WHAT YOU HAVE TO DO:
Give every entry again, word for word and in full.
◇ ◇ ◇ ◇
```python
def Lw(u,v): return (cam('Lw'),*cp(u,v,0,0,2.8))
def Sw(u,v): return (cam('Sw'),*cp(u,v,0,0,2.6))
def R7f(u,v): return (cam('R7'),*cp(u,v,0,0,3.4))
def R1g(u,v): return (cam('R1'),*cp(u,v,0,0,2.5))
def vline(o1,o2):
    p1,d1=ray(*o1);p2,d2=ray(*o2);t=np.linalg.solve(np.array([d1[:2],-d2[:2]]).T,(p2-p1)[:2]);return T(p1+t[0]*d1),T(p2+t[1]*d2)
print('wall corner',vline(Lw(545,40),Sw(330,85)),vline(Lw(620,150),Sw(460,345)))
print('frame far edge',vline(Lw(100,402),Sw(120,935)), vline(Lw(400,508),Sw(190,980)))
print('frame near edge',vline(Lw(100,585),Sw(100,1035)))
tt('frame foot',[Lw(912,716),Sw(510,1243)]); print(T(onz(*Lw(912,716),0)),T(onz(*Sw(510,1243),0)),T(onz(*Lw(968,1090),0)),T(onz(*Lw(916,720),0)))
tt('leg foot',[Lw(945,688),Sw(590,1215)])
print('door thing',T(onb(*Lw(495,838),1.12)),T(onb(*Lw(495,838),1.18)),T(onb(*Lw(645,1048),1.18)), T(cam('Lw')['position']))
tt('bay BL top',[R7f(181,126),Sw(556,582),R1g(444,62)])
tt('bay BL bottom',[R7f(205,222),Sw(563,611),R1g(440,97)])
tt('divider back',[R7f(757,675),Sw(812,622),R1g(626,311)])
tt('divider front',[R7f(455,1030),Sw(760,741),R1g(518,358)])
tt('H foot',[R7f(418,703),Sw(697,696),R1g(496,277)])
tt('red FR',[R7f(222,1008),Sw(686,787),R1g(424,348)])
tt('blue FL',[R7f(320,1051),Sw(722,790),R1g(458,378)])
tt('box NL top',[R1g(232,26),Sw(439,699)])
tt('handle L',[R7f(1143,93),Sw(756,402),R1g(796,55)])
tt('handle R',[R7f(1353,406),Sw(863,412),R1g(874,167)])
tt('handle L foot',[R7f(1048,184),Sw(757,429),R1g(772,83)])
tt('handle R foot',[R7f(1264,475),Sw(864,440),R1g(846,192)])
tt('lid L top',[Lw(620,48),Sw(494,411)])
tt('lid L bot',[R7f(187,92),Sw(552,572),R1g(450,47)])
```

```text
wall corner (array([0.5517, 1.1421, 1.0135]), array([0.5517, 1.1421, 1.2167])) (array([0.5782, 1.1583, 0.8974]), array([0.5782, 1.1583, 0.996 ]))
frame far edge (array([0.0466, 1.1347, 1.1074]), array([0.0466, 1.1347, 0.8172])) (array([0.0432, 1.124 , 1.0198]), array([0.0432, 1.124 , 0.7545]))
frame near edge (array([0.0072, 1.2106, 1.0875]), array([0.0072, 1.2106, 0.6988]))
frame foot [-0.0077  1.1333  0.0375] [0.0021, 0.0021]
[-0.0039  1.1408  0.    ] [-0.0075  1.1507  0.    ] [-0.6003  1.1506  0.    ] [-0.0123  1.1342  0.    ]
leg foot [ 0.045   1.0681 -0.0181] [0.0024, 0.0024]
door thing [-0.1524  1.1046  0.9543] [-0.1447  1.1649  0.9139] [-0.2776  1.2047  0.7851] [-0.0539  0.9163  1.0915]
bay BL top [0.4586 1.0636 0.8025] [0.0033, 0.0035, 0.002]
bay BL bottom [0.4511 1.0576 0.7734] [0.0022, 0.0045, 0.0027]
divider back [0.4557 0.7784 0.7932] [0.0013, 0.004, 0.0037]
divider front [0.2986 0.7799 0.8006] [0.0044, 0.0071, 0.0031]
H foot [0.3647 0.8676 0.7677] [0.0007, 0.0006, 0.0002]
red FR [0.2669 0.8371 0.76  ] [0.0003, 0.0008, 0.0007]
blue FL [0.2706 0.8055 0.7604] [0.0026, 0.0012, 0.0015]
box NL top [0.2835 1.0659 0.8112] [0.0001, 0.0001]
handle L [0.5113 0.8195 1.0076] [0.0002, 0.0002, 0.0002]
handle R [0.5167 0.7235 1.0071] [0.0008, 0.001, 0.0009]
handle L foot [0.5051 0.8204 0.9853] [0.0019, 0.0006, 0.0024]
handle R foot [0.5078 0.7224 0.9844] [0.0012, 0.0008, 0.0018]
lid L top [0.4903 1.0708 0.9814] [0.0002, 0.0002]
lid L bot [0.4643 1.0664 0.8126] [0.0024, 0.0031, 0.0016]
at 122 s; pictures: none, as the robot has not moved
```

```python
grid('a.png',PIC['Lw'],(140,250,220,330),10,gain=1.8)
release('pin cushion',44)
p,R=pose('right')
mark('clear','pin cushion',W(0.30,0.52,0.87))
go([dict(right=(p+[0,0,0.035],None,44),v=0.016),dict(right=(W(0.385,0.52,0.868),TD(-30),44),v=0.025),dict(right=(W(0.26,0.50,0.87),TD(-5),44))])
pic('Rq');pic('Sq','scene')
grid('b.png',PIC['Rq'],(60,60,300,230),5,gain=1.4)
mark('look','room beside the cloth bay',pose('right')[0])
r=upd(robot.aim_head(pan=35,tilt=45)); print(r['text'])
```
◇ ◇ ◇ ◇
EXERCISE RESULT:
```python
def Lw(u,v): return (cam('Lw'),*cp(u,v,0,0,2.8))
def Sw(u,v): return (cam('Sw'),*cp(u,v,0,0,2.6))
def R7f(u,v): return (cam('R7'),*cp(u,v,0,0,3.4))
def R1g(u,v): return (cam('R1'),*cp(u,v,0,0,2.5))
def vline(o1,o2):
    p1,d1=ray(*o1);p2,d2=ray(*o2);t=np.linalg.solve(np.array([d1[:2],-d2[:2]]).T,(p2-p1)[:2]);return T(p1+t[0]*d1),T(p2+t[1]*d2)
print('wall corner',vline(Lw(545,40),Sw(330,85)),vline(Lw(620,150),Sw(460,345)))
print('frame far edge',vline(Lw(100,402),Sw(120,935)), vline(Lw(400,508),Sw(190,980)))
print('frame near edge',vline(Lw(100,585),Sw(100,1035)))
tt('frame foot',[Lw(912,716),Sw(510,1243)]); print(T(onz(*Lw(912,716),0)),T(onz(*Sw(510,1243),0)),T(onz(*Lw(968,1090),0)),T(onz(*Lw(916,720),0)))
tt('leg foot',[Lw(945,688),Sw(590,1215)])
print('door thing',T(onb(*Lw(495,838),1.12)),T(onb(*Lw(495,838),1.18)),T(onb(*Lw(645,1048),1.18)), T(cam('Lw')['position']))
tt('bay BL top',[R7f(181,126),Sw(556,582),R1g(444,62)])
tt('bay BL bottom',[R7f(205,222),Sw(563,611),R1g(440,97)])
tt('divider back',[R7f(757,675),Sw(812,622),R1g(626,311)])
tt('divider front',[R7f(455,1030),Sw(760,741),R1g(518,358)])
tt('H foot',[R7f(418,703),Sw(697,696),R1g(496,277)])
tt('red FR',[R7f(222,1008),Sw(686,787),R1g(424,348)])
tt('blue FL',[R7f(320,1051),Sw(722,790),R1g(458,378)])
tt('box NL top',[R1g(232,26),Sw(439,699)])
tt('handle L',[R7f(1143,93),Sw(756,402),R1g(796,55)])
tt('handle R',[R7f(1353,406),Sw(863,412),R1g(874,167)])
tt('handle L foot',[R7f(1048,184),Sw(757,429),R1g(772,83)])
tt('handle R foot',[R7f(1264,475),Sw(864,440),R1g(846,192)])
tt('lid L top',[Lw(620,48),Sw(494,411)])
tt('lid L bot',[R7f(187,92),Sw(552,572),R1g(450,47)])
```

```text
wall corner (array([0.5517, 1.1421, 1.0135]), array([0.5517, 1.1421, 1.2167])) (array([0.5782, 1.1583, 0.8974]), array([0.5782, 1.1583, 0.996 ]))
frame far edge (array([0.0466, 1.1347, 1.1074]), array([0.0466, 1.1347, 0.8172])) (array([0.0432, 1.124 , 1.0198]), array([0.0432, 1.124 , 0.7545]))
frame near edge (array([0.0072, 1.2106, 1.0875]), array([0.0072, 1.2106, 0.6988]))
frame foot [-0.0077  1.1333  0.0375] [0.0021, 0.0021]
[-0.0039  1.1408  0.    ] [-0.0075  1.1507  0.    ] [-0.6003  1.1506  0.    ] [-0.0123  1.1342  0.    ]
leg foot [ 0.045   1.0681 -0.0181] [0.0024, 0.0024]
door thing [-0.1524  1.1046  0.9543] [-0.1447  1.1649  0.9139] [-0.2776  1.2047  0.7851] [-0.0539  0.9163  1.0915]
bay BL top [0.4586 1.0636 0.8025] [0.0033, 0.0035, 0.002]
bay BL bottom [0.4511 1.0576 0.7734] [0.0022, 0.0045, 0.0027]
divider back [0.4557 0.7784 0.7932] [0.0013, 0.004, 0.0037]
divider front [0.2986 0.7799 0.8006] [0.0044, 0.0071, 0.0031]
H foot [0.3647 0.8676 0.7677] [0.0007, 0.0006, 0.0002]
red FR [0.2669 0.8371 0.76  ] [0.0003, 0.0008, 0.0007]
blue FL [0.2706 0.8055 0.7604] [0.0026, 0.0012, 0.0015]
box NL top [0.2835 1.0659 0.8112] [0.0001, 0.0001]
handle L [0.5113 0.8195 1.0076] [0.0002, 0.0002, 0.0002]
handle R [0.5167 0.7235 1.0071] [0.0008, 0.001, 0.0009]
handle L foot [0.5051 0.8204 0.9853] [0.0019, 0.0006, 0.0024]
handle R foot [0.5078 0.7224 0.9844] [0.0012, 0.0008, 0.0018]
lid L top [0.4903 1.0708 0.9814] [0.0002, 0.0002]
lid L bot [0.4643 1.0664 0.8126] [0.0024, 0.0031, 0.0016]
at 122 s; pictures: none, as the robot has not moved
```

```python
grid('a.png',PIC['Lw'],(140,250,220,330),10,gain=1.8)
release('pin cushion',44)
p,R=pose('right')
mark('clear','pin cushion',W(0.30,0.52,0.87))
go([dict(right=(p+[0,0,0.035],None,44),v=0.016),dict(right=(W(0.385,0.52,0.868),TD(-30),44),v=0.025),dict(right=(W(0.26,0.50,0.87),TD(-5),44))])
pic('Rq');pic('Sq','scene')
grid('b.png',PIC['Rq'],(60,60,300,230),5,gain=1.4)
mark('look','room beside the cloth bay',pose('right')[0])
r=upd(robot.aim_head(pan=35,tilt=45)); print(r['text'])
```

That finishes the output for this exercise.